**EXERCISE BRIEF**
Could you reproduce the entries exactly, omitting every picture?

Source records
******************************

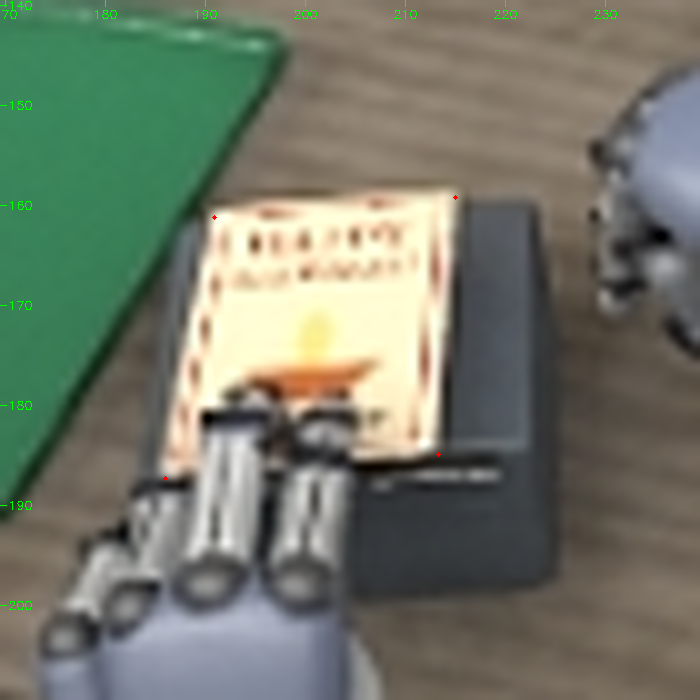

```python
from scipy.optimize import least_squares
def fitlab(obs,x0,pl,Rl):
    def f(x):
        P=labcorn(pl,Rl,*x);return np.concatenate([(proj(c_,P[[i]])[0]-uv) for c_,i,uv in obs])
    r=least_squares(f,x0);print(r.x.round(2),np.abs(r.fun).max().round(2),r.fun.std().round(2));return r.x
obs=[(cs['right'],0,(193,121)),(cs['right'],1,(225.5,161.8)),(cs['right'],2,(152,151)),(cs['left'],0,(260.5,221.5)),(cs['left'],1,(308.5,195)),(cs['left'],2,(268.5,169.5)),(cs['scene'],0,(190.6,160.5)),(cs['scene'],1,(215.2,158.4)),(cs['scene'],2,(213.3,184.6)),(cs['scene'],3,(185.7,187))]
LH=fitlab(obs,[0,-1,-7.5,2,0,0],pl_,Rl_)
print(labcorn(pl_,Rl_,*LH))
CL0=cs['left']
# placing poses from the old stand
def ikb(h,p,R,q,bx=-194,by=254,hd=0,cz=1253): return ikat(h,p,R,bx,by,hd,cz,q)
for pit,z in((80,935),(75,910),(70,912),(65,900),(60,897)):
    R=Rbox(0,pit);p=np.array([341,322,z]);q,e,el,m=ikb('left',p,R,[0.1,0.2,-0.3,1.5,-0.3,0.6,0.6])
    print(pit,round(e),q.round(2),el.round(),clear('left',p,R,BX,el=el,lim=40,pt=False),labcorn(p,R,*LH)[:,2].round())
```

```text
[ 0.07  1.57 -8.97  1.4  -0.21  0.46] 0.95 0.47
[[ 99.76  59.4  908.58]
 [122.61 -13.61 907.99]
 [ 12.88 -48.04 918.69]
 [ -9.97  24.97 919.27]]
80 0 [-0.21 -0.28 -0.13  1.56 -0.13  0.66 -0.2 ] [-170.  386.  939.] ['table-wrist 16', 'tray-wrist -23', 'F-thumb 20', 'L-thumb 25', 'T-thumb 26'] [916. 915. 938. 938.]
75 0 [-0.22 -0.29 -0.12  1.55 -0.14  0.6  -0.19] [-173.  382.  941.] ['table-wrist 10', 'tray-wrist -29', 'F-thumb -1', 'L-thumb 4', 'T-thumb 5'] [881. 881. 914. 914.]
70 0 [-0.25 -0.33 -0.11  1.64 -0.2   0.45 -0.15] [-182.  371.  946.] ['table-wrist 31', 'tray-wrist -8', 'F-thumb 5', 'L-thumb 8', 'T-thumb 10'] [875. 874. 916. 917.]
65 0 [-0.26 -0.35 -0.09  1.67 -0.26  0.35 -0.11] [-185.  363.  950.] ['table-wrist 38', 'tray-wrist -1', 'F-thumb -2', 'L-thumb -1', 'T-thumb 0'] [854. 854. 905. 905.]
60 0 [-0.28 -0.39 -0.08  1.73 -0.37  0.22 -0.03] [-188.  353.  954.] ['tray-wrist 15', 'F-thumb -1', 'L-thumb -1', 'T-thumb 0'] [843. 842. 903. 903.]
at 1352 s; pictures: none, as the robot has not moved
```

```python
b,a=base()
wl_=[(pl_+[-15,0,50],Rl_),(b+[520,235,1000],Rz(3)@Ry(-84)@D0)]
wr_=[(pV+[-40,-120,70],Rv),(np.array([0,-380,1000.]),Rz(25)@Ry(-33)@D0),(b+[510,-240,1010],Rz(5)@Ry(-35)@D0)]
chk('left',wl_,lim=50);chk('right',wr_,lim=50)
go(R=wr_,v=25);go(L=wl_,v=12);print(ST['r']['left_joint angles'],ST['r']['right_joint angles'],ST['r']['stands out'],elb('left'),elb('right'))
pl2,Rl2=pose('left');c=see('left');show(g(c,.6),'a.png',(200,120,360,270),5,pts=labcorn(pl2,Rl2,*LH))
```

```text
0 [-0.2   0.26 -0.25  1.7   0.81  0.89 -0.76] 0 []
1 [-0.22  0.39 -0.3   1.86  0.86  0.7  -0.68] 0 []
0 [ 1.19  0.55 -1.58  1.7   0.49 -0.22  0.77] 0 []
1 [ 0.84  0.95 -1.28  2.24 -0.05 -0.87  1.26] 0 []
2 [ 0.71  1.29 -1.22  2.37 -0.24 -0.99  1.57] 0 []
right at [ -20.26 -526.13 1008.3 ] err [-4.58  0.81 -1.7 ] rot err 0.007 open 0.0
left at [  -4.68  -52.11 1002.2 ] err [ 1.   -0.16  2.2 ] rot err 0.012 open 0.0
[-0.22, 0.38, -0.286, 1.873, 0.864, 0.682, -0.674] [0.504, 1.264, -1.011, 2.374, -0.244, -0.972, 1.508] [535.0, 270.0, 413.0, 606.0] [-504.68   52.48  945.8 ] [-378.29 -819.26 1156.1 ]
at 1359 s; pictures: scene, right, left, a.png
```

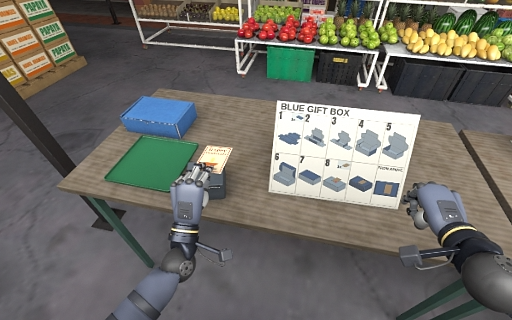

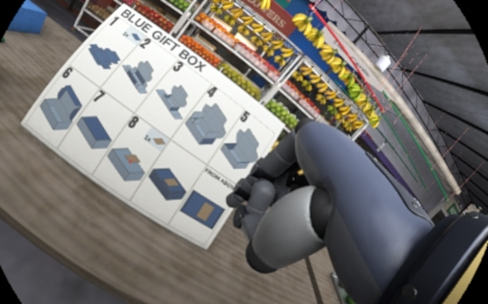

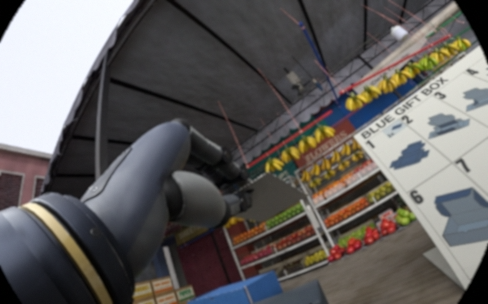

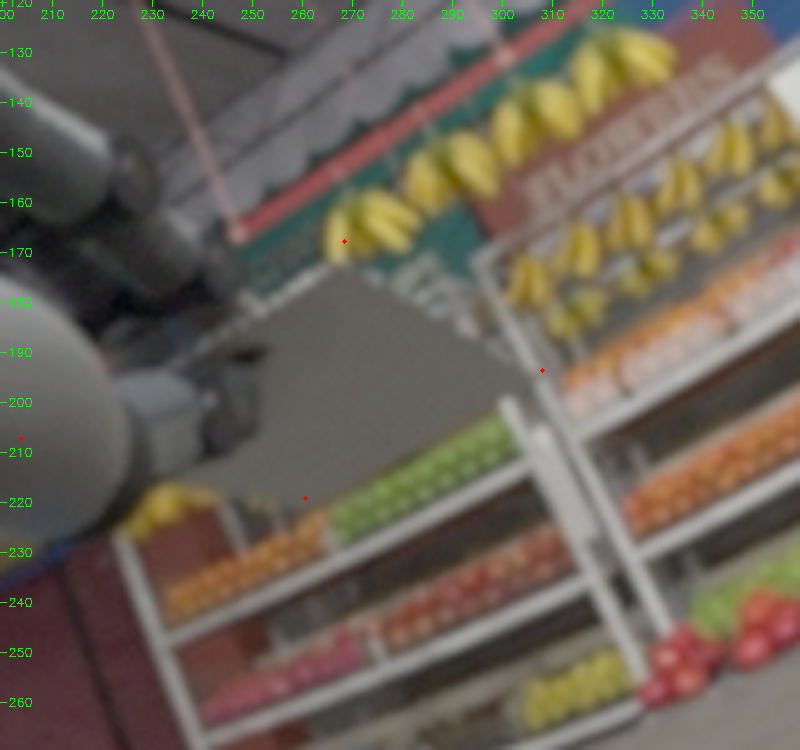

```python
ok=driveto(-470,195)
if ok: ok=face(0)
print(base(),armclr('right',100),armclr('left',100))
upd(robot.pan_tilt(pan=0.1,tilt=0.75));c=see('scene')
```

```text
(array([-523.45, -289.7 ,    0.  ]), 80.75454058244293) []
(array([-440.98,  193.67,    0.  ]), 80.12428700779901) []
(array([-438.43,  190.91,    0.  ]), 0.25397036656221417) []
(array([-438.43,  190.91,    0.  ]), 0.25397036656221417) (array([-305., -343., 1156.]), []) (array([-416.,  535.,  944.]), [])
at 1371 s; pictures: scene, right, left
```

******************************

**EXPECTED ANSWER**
```python
from scipy.optimize import least_squares
def fitlab(obs,x0,pl,Rl):
    def f(x):
        P=labcorn(pl,Rl,*x);return np.concatenate([(proj(c_,P[[i]])[0]-uv) for c_,i,uv in obs])
    r=least_squares(f,x0);print(r.x.round(2),np.abs(r.fun).max().round(2),r.fun.std().round(2));return r.x
obs=[(cs['right'],0,(193,121)),(cs['right'],1,(225.5,161.8)),(cs['right'],2,(152,151)),(cs['left'],0,(260.5,221.5)),(cs['left'],1,(308.5,195)),(cs['left'],2,(268.5,169.5)),(cs['scene'],0,(190.6,160.5)),(cs['scene'],1,(215.2,158.4)),(cs['scene'],2,(213.3,184.6)),(cs['scene'],3,(185.7,187))]
LH=fitlab(obs,[0,-1,-7.5,2,0,0],pl_,Rl_)
print(labcorn(pl_,Rl_,*LH))
CL0=cs['left']
# placing poses from the old stand
def ikb(h,p,R,q,bx=-194,by=254,hd=0,cz=1253): return ikat(h,p,R,bx,by,hd,cz,q)
for pit,z in((80,935),(75,910),(70,912),(65,900),(60,897)):
    R=Rbox(0,pit);p=np.array([341,322,z]);q,e,el,m=ikb('left',p,R,[0.1,0.2,-0.3,1.5,-0.3,0.6,0.6])
    print(pit,round(e),q.round(2),el.round(),clear('left',p,R,BX,el=el,lim=40,pt=False),labcorn(p,R,*LH)[:,2].round())
```

```text
[ 0.07  1.57 -8.97  1.4  -0.21  0.46] 0.95 0.47
[[ 99.76  59.4  908.58]
 [122.61 -13.61 907.99]
 [ 12.88 -48.04 918.69]
 [ -9.97  24.97 919.27]]
80 0 [-0.21 -0.28 -0.13  1.56 -0.13  0.66 -0.2 ] [-170.  386.  939.] ['table-wrist 16', 'tray-wrist -23', 'F-thumb 20', 'L-thumb 25', 'T-thumb 26'] [916. 915. 938. 938.]
75 0 [-0.22 -0.29 -0.12  1.55 -0.14  0.6  -0.19] [-173.  382.  941.] ['table-wrist 10', 'tray-wrist -29', 'F-thumb -1', 'L-thumb 4', 'T-thumb 5'] [881. 881. 914. 914.]
70 0 [-0.25 -0.33 -0.11  1.64 -0.2   0.45 -0.15] [-182.  371.  946.] ['table-wrist 31', 'tray-wrist -8', 'F-thumb 5', 'L-thumb 8', 'T-thumb 10'] [875. 874. 916. 917.]
65 0 [-0.26 -0.35 -0.09  1.67 -0.26  0.35 -0.11] [-185.  363.  950.] ['table-wrist 38', 'tray-wrist -1', 'F-thumb -2', 'L-thumb -1', 'T-thumb 0'] [854. 854. 905. 905.]
60 0 [-0.28 -0.39 -0.08  1.73 -0.37  0.22 -0.03] [-188.  353.  954.] ['tray-wrist 15', 'F-thumb -1', 'L-thumb -1', 'T-thumb 0'] [843. 842. 903. 903.]
at 1352 s; pictures: none, as the robot has not moved
```

```python
b,a=base()
wl_=[(pl_+[-15,0,50],Rl_),(b+[520,235,1000],Rz(3)@Ry(-84)@D0)]
wr_=[(pV+[-40,-120,70],Rv),(np.array([0,-380,1000.]),Rz(25)@Ry(-33)@D0),(b+[510,-240,1010],Rz(5)@Ry(-35)@D0)]
chk('left',wl_,lim=50);chk('right',wr_,lim=50)
go(R=wr_,v=25);go(L=wl_,v=12);print(ST['r']['left_joint angles'],ST['r']['right_joint angles'],ST['r']['stands out'],elb('left'),elb('right'))
pl2,Rl2=pose('left');c=see('left');show(g(c,.6),'a.png',(200,120,360,270),5,pts=labcorn(pl2,Rl2,*LH))
```

```text
0 [-0.2   0.26 -0.25  1.7   0.81  0.89 -0.76] 0 []
1 [-0.22  0.39 -0.3   1.86  0.86  0.7  -0.68] 0 []
0 [ 1.19  0.55 -1.58  1.7   0.49 -0.22  0.77] 0 []
1 [ 0.84  0.95 -1.28  2.24 -0.05 -0.87  1.26] 0 []
2 [ 0.71  1.29 -1.22  2.37 -0.24 -0.99  1.57] 0 []
right at [ -20.26 -526.13 1008.3 ] err [-4.58  0.81 -1.7 ] rot err 0.007 open 0.0
left at [  -4.68  -52.11 1002.2 ] err [ 1.   -0.16  2.2 ] rot err 0.012 open 0.0
[-0.22, 0.38, -0.286, 1.873, 0.864, 0.682, -0.674] [0.504, 1.264, -1.011, 2.374, -0.244, -0.972, 1.508] [535.0, 270.0, 413.0, 606.0] [-504.68   52.48  945.8 ] [-378.29 -819.26 1156.1 ]
at 1359 s; pictures: scene, right, left, a.png
```





```python
ok=driveto(-470,195)
if ok: ok=face(0)
print(base(),armclr('right',100),armclr('left',100))
upd(robot.pan_tilt(pan=0.1,tilt=0.75));c=see('scene')
```

```text
(array([-523.45, -289.7 ,    0.  ]), 80.75454058244293) []
(array([-440.98,  193.67,    0.  ]), 80.12428700779901) []
(array([-438.43,  190.91,    0.  ]), 0.25397036656221417) []
(array([-438.43,  190.91,    0.  ]), 0.25397036656221417) (array([-305., -343., 1156.]), []) (array([-416.,  535.,  944.]), [])
at 1371 s; pictures: scene, right, left
```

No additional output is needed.